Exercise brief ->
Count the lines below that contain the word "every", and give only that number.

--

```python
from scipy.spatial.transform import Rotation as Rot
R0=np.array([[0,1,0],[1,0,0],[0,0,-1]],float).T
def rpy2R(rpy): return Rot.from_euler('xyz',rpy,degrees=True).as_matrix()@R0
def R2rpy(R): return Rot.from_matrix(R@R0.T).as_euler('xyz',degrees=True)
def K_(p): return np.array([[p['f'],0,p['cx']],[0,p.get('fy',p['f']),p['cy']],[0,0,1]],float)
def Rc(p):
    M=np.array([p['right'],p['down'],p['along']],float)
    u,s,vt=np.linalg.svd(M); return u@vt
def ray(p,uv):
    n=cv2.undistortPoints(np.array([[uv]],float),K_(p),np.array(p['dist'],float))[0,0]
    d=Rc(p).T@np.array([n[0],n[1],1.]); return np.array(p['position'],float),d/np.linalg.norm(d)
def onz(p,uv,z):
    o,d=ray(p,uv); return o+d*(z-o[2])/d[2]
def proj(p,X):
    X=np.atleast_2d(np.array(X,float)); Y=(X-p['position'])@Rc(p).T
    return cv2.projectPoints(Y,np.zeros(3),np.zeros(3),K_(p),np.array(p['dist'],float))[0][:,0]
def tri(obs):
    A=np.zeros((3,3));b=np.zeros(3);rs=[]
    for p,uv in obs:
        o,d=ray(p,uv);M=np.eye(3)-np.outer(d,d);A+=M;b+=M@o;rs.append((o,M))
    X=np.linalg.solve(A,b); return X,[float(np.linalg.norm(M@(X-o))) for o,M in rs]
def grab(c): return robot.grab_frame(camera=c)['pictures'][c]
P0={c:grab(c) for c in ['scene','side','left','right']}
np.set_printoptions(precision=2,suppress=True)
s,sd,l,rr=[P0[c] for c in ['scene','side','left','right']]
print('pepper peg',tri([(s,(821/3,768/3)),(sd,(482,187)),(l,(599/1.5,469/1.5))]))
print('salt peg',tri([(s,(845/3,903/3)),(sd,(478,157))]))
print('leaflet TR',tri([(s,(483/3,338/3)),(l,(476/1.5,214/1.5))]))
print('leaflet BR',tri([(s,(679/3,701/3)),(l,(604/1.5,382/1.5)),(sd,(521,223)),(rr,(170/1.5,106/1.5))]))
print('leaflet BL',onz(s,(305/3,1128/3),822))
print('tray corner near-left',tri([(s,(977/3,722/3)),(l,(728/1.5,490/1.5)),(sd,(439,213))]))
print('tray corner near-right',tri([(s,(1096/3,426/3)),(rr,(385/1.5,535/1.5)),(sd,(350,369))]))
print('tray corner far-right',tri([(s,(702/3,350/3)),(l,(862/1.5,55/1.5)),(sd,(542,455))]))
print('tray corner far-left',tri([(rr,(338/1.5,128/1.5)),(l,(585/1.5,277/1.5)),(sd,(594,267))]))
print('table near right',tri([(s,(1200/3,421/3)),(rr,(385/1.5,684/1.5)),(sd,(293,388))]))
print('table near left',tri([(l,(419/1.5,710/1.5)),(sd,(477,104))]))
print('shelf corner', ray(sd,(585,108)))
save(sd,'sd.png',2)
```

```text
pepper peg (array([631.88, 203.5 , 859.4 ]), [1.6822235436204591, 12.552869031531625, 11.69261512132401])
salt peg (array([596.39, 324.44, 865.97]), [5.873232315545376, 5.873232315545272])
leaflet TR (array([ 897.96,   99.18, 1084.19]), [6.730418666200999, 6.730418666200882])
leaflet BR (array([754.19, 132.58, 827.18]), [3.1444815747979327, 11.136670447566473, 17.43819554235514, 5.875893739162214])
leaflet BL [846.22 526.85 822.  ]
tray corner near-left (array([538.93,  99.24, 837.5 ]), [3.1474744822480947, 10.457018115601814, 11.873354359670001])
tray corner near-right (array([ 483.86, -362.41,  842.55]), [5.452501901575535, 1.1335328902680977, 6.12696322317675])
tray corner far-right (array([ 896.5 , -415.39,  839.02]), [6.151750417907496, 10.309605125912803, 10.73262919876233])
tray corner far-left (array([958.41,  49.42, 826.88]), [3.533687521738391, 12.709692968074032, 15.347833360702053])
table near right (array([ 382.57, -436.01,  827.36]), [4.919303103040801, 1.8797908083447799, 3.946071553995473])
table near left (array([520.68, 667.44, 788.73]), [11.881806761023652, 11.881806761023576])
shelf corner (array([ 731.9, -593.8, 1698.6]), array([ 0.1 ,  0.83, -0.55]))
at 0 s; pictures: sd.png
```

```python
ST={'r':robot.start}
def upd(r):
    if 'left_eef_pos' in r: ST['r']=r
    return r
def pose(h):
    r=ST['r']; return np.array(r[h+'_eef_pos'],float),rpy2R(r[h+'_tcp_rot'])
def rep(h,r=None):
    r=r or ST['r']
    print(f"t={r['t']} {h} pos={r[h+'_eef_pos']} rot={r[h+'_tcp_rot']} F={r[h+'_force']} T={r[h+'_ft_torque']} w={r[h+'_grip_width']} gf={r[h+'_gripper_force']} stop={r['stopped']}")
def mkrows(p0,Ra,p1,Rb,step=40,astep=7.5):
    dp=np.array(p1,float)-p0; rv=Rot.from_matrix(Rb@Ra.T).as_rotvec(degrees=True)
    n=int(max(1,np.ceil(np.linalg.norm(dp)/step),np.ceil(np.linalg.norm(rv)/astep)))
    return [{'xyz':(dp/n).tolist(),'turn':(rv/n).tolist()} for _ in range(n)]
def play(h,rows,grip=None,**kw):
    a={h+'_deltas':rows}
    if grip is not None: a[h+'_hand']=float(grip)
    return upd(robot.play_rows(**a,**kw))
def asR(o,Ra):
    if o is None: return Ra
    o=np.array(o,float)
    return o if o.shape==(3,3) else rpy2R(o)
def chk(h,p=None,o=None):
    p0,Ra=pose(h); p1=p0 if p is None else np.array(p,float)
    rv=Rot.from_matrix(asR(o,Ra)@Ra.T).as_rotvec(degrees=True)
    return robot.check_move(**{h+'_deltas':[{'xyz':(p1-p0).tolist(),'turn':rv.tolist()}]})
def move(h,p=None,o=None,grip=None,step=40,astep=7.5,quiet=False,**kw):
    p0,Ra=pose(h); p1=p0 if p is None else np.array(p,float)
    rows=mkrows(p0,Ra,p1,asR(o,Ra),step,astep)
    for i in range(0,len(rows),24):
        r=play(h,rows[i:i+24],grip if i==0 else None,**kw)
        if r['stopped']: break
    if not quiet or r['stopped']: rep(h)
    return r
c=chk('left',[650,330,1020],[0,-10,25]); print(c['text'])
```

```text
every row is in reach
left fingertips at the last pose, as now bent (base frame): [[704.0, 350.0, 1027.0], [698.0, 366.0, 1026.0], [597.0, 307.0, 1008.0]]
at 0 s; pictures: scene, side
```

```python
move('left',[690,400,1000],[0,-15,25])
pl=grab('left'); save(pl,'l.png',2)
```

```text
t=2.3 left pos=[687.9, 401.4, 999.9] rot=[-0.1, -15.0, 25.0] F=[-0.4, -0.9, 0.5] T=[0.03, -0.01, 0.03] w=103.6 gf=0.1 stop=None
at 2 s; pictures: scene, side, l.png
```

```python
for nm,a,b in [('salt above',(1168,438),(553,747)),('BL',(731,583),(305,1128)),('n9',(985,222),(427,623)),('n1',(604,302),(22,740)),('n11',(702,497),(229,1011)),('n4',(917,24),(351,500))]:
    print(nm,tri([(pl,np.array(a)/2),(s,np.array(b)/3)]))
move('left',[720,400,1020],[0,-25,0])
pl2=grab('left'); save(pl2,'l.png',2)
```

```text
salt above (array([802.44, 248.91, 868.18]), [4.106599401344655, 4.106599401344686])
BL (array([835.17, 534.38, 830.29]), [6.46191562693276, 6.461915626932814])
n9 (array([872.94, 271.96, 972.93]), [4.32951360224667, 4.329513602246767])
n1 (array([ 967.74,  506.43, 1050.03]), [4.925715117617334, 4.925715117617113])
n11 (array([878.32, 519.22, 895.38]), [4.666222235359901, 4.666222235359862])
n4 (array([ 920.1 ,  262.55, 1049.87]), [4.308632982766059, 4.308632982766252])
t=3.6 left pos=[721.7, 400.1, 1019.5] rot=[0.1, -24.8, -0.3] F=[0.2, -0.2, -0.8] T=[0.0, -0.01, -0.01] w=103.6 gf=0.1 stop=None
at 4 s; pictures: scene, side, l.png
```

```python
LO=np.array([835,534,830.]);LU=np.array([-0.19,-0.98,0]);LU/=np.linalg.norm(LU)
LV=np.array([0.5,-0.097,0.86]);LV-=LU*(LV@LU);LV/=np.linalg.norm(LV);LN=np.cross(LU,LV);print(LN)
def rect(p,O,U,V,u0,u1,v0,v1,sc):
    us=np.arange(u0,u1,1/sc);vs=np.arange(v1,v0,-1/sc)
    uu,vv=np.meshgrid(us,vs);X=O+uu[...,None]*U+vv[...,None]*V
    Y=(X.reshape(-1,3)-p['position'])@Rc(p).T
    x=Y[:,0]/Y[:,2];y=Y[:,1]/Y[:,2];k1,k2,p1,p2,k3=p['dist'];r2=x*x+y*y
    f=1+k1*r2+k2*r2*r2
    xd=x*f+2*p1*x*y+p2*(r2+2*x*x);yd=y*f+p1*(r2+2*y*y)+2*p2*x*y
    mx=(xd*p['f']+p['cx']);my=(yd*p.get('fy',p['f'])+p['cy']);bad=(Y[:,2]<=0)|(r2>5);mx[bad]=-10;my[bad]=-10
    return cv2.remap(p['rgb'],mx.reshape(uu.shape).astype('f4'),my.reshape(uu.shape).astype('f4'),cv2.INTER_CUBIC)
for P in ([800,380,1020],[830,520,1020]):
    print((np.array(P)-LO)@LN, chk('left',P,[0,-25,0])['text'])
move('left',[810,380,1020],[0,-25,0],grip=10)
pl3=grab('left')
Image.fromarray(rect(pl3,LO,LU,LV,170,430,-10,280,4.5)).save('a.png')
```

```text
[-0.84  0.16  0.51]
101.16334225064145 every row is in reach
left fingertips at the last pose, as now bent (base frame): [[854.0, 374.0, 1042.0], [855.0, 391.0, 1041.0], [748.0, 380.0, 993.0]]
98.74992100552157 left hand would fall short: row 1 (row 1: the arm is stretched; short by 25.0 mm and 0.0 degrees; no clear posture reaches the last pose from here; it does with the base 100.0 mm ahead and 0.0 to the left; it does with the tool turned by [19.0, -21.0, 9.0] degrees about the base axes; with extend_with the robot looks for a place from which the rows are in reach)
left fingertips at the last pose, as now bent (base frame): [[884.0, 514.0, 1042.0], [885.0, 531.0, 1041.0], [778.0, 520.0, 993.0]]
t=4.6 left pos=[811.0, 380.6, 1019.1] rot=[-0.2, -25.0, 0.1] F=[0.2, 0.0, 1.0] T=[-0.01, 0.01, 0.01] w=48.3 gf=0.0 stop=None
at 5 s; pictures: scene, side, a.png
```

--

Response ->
2